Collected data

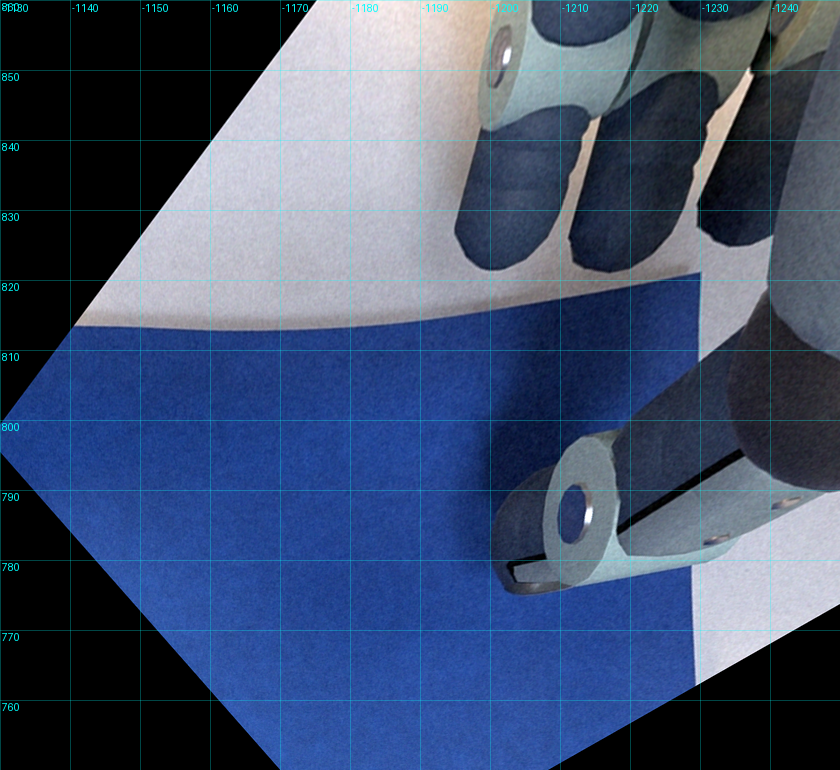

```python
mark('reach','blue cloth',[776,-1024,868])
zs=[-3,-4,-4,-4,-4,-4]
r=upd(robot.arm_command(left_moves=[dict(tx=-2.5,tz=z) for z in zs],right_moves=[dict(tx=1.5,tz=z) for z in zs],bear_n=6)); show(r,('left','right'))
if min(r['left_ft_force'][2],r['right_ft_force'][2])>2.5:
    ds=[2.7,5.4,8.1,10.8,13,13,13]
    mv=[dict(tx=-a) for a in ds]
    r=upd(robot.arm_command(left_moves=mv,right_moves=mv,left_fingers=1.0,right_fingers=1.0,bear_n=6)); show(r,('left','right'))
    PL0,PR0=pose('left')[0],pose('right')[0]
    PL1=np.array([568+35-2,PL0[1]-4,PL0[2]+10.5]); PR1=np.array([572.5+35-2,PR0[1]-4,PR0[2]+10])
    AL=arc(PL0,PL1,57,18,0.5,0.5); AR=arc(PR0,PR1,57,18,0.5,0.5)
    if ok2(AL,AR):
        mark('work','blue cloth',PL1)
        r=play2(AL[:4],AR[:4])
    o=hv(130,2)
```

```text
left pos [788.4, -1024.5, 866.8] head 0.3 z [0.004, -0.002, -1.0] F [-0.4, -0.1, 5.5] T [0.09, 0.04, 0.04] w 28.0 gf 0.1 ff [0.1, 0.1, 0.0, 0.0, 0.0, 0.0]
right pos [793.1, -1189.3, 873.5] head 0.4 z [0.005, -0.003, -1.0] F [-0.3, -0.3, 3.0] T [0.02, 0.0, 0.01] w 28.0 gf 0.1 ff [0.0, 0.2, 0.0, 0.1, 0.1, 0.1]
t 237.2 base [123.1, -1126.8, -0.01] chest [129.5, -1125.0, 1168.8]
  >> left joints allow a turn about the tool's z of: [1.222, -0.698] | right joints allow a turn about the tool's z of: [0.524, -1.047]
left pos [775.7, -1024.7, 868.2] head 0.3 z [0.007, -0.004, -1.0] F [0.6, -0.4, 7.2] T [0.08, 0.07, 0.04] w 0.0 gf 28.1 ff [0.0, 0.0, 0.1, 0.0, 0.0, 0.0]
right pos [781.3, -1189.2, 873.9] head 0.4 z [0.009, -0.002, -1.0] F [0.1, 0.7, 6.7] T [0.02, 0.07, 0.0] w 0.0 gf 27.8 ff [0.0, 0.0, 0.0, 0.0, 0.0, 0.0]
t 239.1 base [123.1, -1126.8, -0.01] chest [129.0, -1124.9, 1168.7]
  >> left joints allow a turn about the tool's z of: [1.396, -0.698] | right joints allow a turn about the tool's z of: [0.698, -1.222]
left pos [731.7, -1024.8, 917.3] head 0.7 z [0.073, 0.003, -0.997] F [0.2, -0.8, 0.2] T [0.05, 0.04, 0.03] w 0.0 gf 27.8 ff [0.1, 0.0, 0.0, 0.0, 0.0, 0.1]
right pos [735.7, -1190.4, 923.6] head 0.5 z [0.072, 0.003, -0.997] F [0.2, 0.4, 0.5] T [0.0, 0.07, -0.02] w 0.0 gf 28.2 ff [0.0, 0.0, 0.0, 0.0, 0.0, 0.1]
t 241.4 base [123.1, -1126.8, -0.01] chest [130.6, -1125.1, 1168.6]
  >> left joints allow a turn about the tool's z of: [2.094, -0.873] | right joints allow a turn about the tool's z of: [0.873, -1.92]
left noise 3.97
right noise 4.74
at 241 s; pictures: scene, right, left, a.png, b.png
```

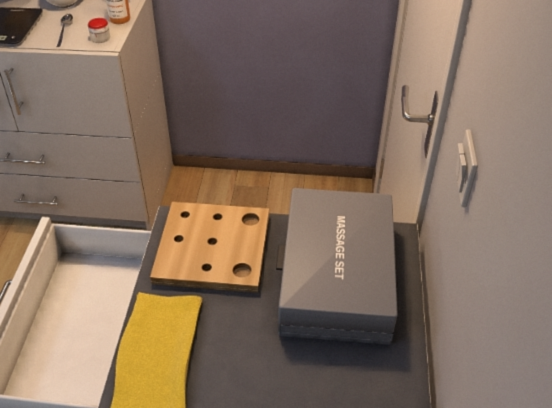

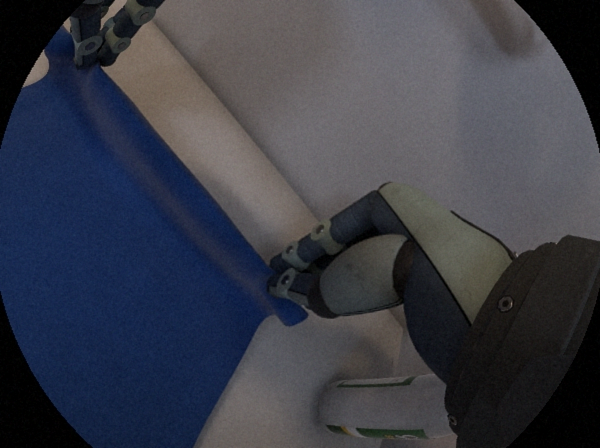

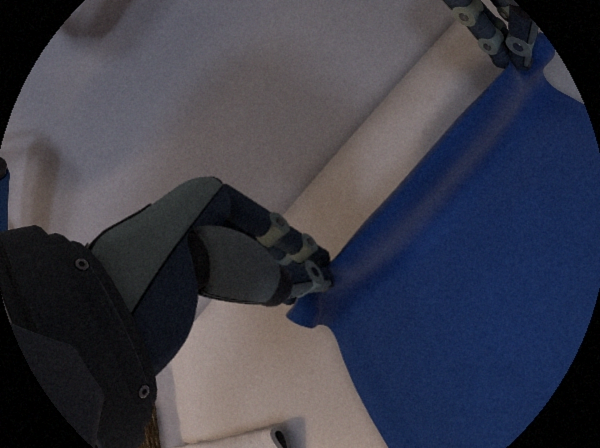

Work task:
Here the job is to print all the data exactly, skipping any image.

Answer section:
```python
mark('reach','blue cloth',[776,-1024,868])
zs=[-3,-4,-4,-4,-4,-4]
r=upd(robot.arm_command(left_moves=[dict(tx=-2.5,tz=z) for z in zs],right_moves=[dict(tx=1.5,tz=z) for z in zs],bear_n=6)); show(r,('left','right'))
if min(r['left_ft_force'][2],r['right_ft_force'][2])>2.5:
    ds=[2.7,5.4,8.1,10.8,13,13,13]
    mv=[dict(tx=-a) for a in ds]
    r=upd(robot.arm_command(left_moves=mv,right_moves=mv,left_fingers=1.0,right_fingers=1.0,bear_n=6)); show(r,('left','right'))
    PL0,PR0=pose('left')[0],pose('right')[0]
    PL1=np.array([568+35-2,PL0[1]-4,PL0[2]+10.5]); PR1=np.array([572.5+35-2,PR0[1]-4,PR0[2]+10])
    AL=arc(PL0,PL1,57,18,0.5,0.5); AR=arc(PR0,PR1,57,18,0.5,0.5)
    if ok2(AL,AR):
        mark('work','blue cloth',PL1)
        r=play2(AL[:4],AR[:4])
    o=hv(130,2)
```

```text
left pos [788.4, -1024.5, 866.8] head 0.3 z [0.004, -0.002, -1.0] F [-0.4, -0.1, 5.5] T [0.09, 0.04, 0.04] w 28.0 gf 0.1 ff [0.1, 0.1, 0.0, 0.0, 0.0, 0.0]
right pos [793.1, -1189.3, 873.5] head 0.4 z [0.005, -0.003, -1.0] F [-0.3, -0.3, 3.0] T [0.02, 0.0, 0.01] w 28.0 gf 0.1 ff [0.0, 0.2, 0.0, 0.1, 0.1, 0.1]
t 237.2 base [123.1, -1126.8, -0.01] chest [129.5, -1125.0, 1168.8]
  >> left joints allow a turn about the tool's z of: [1.222, -0.698] | right joints allow a turn about the tool's z of: [0.524, -1.047]
left pos [775.7, -1024.7, 868.2] head 0.3 z [0.007, -0.004, -1.0] F [0.6, -0.4, 7.2] T [0.08, 0.07, 0.04] w 0.0 gf 28.1 ff [0.0, 0.0, 0.1, 0.0, 0.0, 0.0]
right pos [781.3, -1189.2, 873.9] head 0.4 z [0.009, -0.002, -1.0] F [0.1, 0.7, 6.7] T [0.02, 0.07, 0.0] w 0.0 gf 27.8 ff [0.0, 0.0, 0.0, 0.0, 0.0, 0.0]
t 239.1 base [123.1, -1126.8, -0.01] chest [129.0, -1124.9, 1168.7]
  >> left joints allow a turn about the tool's z of: [1.396, -0.698] | right joints allow a turn about the tool's z of: [0.698, -1.222]
left pos [731.7, -1024.8, 917.3] head 0.7 z [0.073, 0.003, -0.997] F [0.2, -0.8, 0.2] T [0.05, 0.04, 0.03] w 0.0 gf 27.8 ff [0.1, 0.0, 0.0, 0.0, 0.0, 0.1]
right pos [735.7, -1190.4, 923.6] head 0.5 z [0.072, 0.003, -0.997] F [0.2, 0.4, 0.5] T [0.0, 0.07, -0.02] w 0.0 gf 28.2 ff [0.0, 0.0, 0.0, 0.0, 0.0, 0.1]
t 241.4 base [123.1, -1126.8, -0.01] chest [130.6, -1125.1, 1168.6]
  >> left joints allow a turn about the tool's z of: [2.094, -0.873] | right joints allow a turn about the tool's z of: [0.873, -1.92]
left noise 3.97
right noise 4.74
at 241 s; pictures: scene, right, left, a.png, b.png
```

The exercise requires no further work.